Zebrafinken-Weibchen wollen nicht nur ein Männchen mit schönem Gefieder, sie interessieren sich auch für die "inneren Werte" ihres zukünftigen Partners. Ein Blick auf den Schnabel genügt, und sie wissen: Das Männchen sieht nicht nur verdammt gut aus, es verfügt auch über eine gesunde Immunabwehr.
Zebrafinken
Könnten Vogel-Weibchen Zeitungsannoncen unter der Rubrik "Partnersuche" schalten, würden diese vermutlich wie folgt lauten: "Suche Männchen: Du solltest vor allem gesund, parasitenfrei und kräftig genug sein, um mir gegebenenfalls bei der Brutpflege zu helfen.

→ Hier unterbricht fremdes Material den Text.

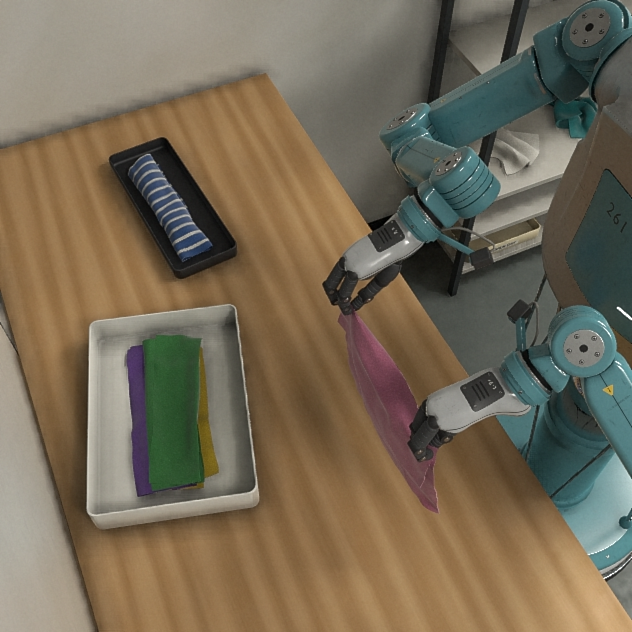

Außerdem gibst Du hervorragende genetische Veranlagungen an unsere Kinder weiter, die sich positiv auf deren zukünftige Überlebens- und Fortpflanzungschancen auswirken." Fraglich ist natürlich, ob die Weibchen mit den ehrlichen Antworten der Männchen rechnen könnten.

Auf die Auskünfte männlicher Bewerber über ihren Marktwert brauchen sich Zebrafinken- und Amsel-Weibchen glücklicherweise nicht zu verlassen. Sie sehen ihren Männchen sozusagen an der Schnabelspitze an, wie es um ihre Immunabwehr bestellt ist.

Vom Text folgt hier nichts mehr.